Patrick led five times for a career-high 13 laps under the lights at Daytona International Speedway on July 6, but her night was cut 17 laps short. She went low to avoid an accident and hit another car, then went skidding up the track and slammed into the wall, crumpling the hood of her Chevrolet and finished 31st. "I thought we were going to win," she would later say.

Saturday night, the Nationwide Series will hit Indianapolis for the inaugural Indy 250. Could a return to the place that made Danica Patrick a household name be where she breaks through in NASCAR?

"I have such good memories there, and I feel so good when I come to the track and see the facility," Patrick said. "So I think those good and positive emotions can translate into a good weekend."

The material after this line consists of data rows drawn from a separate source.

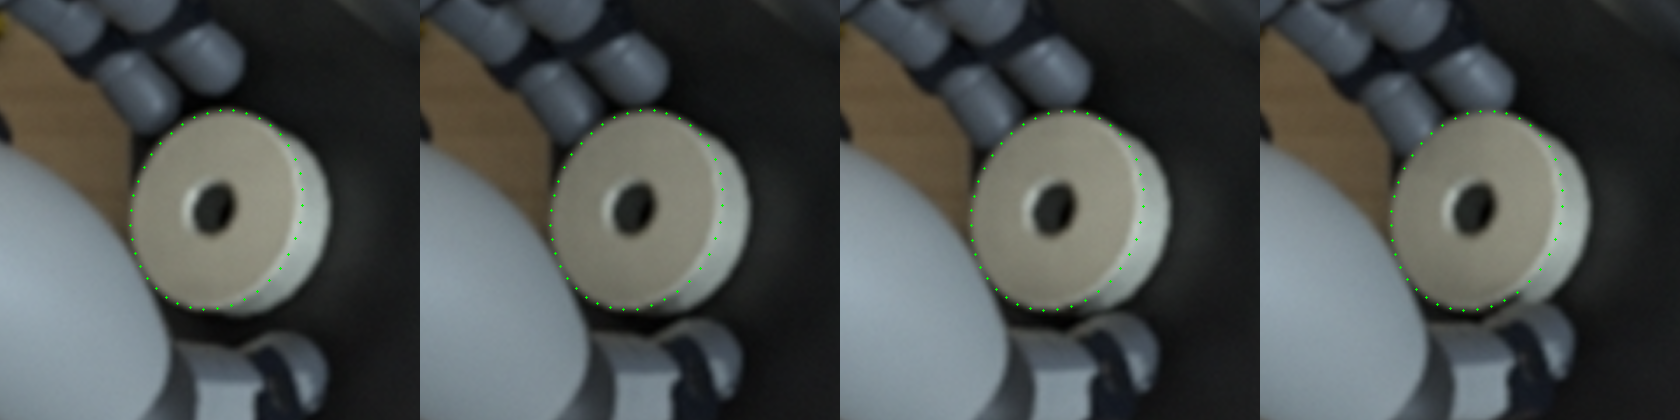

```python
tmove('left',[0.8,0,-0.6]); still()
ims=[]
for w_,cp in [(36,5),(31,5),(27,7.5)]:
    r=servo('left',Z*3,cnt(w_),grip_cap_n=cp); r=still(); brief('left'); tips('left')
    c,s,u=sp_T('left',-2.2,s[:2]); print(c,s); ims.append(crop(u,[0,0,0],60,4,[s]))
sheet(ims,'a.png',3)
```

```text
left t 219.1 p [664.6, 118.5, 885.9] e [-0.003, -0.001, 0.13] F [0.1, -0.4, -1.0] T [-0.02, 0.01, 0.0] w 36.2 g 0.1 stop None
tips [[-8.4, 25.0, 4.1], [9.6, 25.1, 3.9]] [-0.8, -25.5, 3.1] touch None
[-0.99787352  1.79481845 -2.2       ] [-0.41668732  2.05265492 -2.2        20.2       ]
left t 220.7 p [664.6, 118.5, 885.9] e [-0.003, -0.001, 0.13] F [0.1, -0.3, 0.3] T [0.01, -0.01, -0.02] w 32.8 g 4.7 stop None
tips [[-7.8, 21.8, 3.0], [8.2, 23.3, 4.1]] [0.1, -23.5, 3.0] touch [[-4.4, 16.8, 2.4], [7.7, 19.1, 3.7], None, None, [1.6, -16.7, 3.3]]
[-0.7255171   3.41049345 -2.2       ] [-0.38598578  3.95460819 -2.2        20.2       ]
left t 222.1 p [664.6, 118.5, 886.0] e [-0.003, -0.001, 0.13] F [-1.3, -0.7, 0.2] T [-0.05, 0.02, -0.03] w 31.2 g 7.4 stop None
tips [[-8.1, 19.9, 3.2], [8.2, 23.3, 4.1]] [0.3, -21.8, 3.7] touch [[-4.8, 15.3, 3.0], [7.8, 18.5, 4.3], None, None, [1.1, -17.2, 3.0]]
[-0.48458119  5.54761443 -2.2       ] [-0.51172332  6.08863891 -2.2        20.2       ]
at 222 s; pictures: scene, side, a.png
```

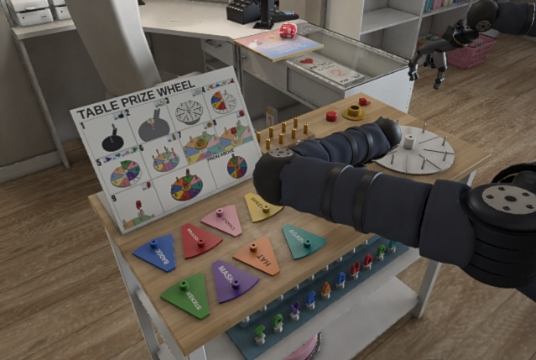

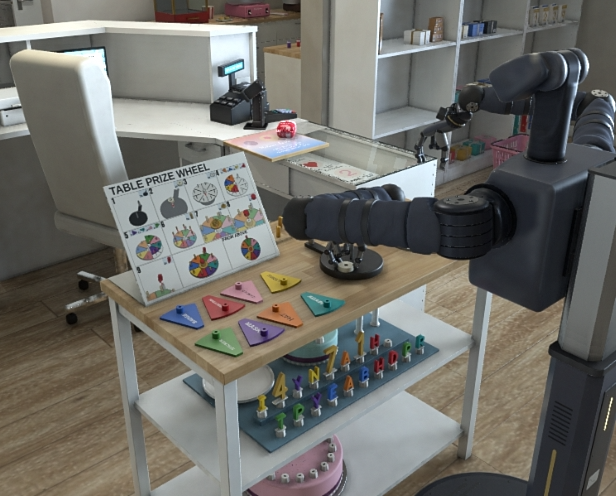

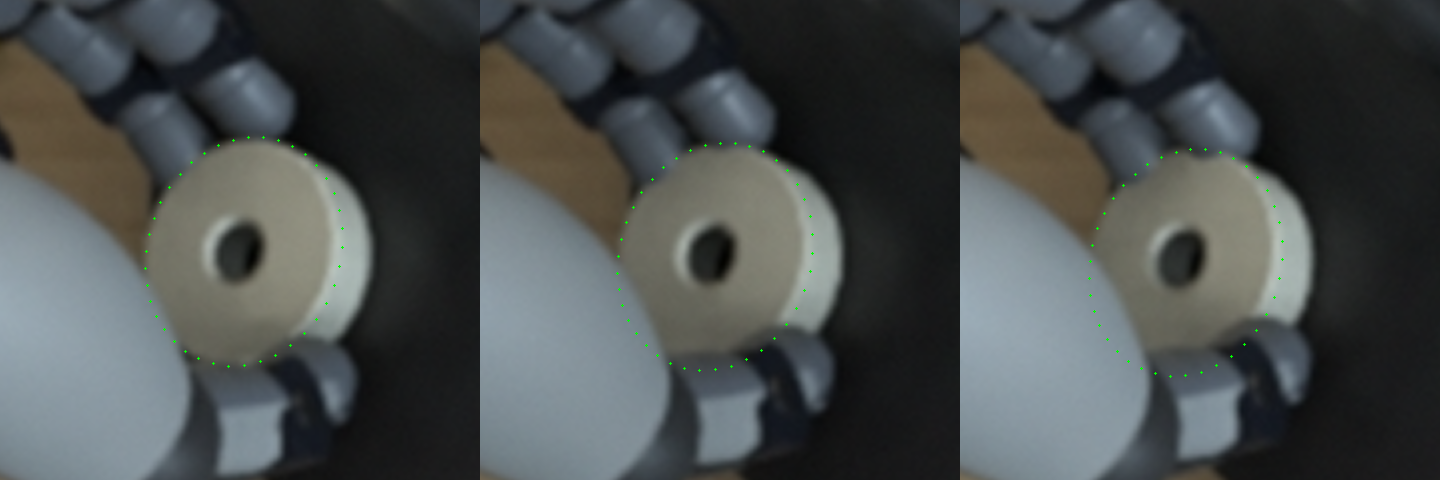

In seven Indianapolis 500s, Patrick was outside the top 10 just once (22nd in 2008, when she was involved in a wreck in the pits) in producing an average finish of 8.7. That figure ranks fifth all-time among drivers who have made at least seven starts on the track, putting her behind only Dan Wheldon (7.3) and Helio Castroneves, Scott Dixon and Dario Franchitti (7.6 each), all of whom are 500 winners.

So, yeah, she knows her way around the track.

"I think experience will be a big advantage for her, plus she's always performed well there, good positive vibes," said analyst and Hall of Fame driver Darrell Waltrip. "Hendrick [which supplies the engines for Patrick's team JR Motorsports] makes good power for that joint too and Tony Jr.'s experience will helps as well.

"All in all she will be very good there, just might get her first win; wouldn't surprise me."

It would go a long way toward silencing her critics. With just one career win on her resume, coming in the 2008 Indy Japan 300 and one top-5 in NASCAR, Patrick will be making the leap to the Sprint Cup Series next season. The move was reaffirmed by Tony Stewart, who said Stewart-Haas Racing will field three Cup teams in 2013: the No. 14 for the driver/owner, the No. 39, which is currently driven by Ryan Newman, whose contract expires after the season, and the No. 10, for Patrick. "It has been [the plan] since we signed Danica," Stewart said.

But is she ready? While Patrick brings a sponsor with her in GoDaddy.com, which in today's world of racing often speaks louder than a driver's record, Danica has struggled in her few forays into the Cup series. In three starts this season she's been 38th (Daytona), 31st (Darlington) and 30th (Charlotte) and she's also slated to run at Bristol, Atlanta, Chicagoland, Dover, Kansas, Texas and Phoenix.

"Nationwide Series, very competitive, a lot of great drivers in it, [but] when you make that next step, it's going to be a big one," Petree said. "I'm very skeptical about how she'll do when she makes that step full-time."

Added Dale Jarrett, the 1999 Cup champion and Petree's partner in ESPN's booth during races: "Results are going to be hard to come by. To say 'Is she ready?' that's something that she and Tony have to decide and make sure on. They're obviously committed to do that. She is very focused on becoming better."

It's all part of the NASCAR education of Danica Patrick. The series' center of attention since making her debut at Daytona two years ago, Patrick will look to break through at a course she's all too familiar with.

"I have so much respect for that place," she said. "I always feel extremely focused when I'm there."